The Renin-Angiotensin Aldosterone is an elegant cascade of vasoactive peptides that orchestrate key processes in human physiology. Severe acute respiratory syndrome coronavirus 1 (SARS-CoV-1) and SARS-CoV-2, which have been responsible for the SARS epidemic in 2002 to 2004 and for the more recent coronavirus disease 2019 (Covid-19) pandemic, respectively, interface with the RAAS through angiotensin-converting enzyme 2 (ACE2), an enzyme that physiologically counters RAAS activation but also functions as a receptor for both SARS viruses. The interaction between the SARS viruses and ACE2 has been proposed as a potential factor in their infectivity, and there are concerns about the use of RAAS inhibitors that may alter ACE2 and whether variation in ACE2 expression may be in part responsible for disease virulence in the ongoing Covid-19 pandemic. Indeed, some media sources and health systems have recently called for the discontinuation of ACE inhibitors and angiotensin-receptor blockers (ARBs), both prophylactically and in the context of suspected Covid-19.
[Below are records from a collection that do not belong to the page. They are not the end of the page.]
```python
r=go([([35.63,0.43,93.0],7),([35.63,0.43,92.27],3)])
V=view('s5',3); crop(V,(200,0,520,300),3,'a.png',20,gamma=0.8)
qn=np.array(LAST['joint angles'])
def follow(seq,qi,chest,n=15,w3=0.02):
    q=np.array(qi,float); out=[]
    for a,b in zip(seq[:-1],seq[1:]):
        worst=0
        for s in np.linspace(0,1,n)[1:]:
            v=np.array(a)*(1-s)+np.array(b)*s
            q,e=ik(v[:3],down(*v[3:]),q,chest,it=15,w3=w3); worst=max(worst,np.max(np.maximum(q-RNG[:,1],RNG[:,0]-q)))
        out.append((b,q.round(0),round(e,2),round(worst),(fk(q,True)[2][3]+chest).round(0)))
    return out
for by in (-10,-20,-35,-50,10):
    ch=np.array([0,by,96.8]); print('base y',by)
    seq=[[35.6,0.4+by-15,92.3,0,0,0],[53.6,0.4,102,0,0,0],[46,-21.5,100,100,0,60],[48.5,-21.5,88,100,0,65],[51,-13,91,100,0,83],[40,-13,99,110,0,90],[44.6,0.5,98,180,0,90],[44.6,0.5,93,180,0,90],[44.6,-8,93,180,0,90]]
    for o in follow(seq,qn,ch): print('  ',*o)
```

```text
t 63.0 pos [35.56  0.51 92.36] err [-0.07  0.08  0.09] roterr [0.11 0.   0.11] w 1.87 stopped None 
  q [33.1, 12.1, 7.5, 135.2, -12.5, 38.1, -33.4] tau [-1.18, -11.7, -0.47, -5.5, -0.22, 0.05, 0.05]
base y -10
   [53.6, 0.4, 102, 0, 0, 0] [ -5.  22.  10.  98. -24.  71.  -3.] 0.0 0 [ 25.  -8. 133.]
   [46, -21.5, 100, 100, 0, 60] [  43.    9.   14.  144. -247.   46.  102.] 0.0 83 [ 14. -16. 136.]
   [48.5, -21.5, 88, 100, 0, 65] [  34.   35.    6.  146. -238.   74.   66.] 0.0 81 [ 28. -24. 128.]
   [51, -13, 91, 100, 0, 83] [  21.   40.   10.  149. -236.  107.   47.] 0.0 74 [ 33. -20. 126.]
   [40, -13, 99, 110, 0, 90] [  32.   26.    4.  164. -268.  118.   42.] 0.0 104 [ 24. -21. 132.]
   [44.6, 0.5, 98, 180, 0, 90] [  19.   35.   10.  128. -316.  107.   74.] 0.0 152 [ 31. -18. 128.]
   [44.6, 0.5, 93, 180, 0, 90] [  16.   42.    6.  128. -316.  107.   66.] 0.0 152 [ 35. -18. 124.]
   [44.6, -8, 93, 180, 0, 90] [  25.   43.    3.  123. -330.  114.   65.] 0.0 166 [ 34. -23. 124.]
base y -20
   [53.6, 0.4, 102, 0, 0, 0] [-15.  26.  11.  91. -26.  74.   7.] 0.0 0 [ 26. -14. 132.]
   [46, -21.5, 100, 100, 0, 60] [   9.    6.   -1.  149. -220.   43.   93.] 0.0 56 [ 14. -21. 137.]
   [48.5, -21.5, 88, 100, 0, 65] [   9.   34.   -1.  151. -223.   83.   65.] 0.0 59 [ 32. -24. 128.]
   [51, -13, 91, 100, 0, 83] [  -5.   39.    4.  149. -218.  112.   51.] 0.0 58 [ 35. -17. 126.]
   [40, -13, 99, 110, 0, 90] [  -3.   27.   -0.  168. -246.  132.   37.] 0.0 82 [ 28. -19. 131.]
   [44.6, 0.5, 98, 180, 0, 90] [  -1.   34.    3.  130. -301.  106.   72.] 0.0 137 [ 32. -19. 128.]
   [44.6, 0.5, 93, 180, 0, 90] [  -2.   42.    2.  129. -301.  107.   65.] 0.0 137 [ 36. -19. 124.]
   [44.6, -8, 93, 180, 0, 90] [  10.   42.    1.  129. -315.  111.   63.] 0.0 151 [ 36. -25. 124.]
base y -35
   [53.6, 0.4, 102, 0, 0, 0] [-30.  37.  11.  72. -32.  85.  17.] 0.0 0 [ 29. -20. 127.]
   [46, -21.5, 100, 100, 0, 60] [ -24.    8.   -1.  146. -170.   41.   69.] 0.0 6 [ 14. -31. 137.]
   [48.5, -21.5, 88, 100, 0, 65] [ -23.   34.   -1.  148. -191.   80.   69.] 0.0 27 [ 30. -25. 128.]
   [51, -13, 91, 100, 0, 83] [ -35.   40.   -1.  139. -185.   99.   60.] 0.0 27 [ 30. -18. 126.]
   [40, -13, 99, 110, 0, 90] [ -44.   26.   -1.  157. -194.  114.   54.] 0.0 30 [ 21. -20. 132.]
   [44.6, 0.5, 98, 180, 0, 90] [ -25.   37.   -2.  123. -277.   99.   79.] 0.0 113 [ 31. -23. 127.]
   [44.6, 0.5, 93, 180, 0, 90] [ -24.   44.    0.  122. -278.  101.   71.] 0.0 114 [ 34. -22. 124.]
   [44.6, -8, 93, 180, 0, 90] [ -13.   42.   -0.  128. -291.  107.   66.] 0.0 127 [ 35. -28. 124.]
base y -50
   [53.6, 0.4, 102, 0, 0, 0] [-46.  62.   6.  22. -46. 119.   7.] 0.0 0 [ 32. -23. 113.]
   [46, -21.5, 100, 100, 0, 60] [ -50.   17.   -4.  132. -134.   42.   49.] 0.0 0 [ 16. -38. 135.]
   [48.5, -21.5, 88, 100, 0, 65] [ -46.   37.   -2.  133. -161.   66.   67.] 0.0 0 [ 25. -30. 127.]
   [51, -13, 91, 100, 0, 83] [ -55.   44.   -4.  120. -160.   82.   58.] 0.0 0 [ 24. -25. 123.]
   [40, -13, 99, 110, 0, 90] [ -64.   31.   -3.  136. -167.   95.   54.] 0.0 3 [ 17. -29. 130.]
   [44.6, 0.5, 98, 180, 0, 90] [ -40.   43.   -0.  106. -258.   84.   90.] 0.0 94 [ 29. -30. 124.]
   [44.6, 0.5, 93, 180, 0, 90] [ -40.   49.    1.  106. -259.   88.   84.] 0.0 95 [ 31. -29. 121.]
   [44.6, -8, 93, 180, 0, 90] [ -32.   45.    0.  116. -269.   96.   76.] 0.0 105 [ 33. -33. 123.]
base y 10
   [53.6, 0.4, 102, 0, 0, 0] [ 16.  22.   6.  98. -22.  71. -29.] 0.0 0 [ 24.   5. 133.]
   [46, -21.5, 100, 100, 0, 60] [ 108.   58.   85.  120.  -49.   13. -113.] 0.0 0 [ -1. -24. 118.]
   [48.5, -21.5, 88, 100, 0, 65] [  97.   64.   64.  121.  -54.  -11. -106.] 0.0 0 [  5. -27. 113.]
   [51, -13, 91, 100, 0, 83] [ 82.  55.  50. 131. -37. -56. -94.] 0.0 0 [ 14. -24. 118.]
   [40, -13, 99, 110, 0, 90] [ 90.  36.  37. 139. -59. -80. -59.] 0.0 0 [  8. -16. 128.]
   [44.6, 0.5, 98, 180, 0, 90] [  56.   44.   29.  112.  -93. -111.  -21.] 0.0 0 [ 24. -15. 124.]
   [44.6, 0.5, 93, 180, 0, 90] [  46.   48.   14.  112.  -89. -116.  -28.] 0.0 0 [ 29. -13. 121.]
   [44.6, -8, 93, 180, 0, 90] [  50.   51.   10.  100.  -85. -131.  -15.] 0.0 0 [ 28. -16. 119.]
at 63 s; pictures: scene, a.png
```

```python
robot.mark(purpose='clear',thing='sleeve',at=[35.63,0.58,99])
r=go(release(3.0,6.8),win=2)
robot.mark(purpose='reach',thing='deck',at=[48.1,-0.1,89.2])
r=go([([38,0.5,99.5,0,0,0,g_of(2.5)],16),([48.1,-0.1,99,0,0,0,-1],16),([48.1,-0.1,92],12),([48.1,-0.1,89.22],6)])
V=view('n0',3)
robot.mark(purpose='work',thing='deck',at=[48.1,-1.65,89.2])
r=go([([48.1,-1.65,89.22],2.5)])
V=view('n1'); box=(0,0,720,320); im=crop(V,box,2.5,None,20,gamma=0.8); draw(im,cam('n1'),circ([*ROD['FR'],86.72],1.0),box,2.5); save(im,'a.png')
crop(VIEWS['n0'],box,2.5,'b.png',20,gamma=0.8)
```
Given the common use of ACE inhibitors and ARBs worldwide, guidance on the use of these drugs in patients with Covid-19 is urgently needed. Here, it is highlighted that the data in humans are too limited to support or refute these hypotheses and concerns. Specifically, the authors discuss the uncertain effects of RAAS blockers on ACE2 levels and activity in humans, and they propose an alternative hypothesis that ACE2 may be beneficial rather than harmful in patients with lung injury. We also explicitly raise the concern that withdrawal of RAAS inhibitors may be harmful in certain high-risk patients with known or suspected Covid-19.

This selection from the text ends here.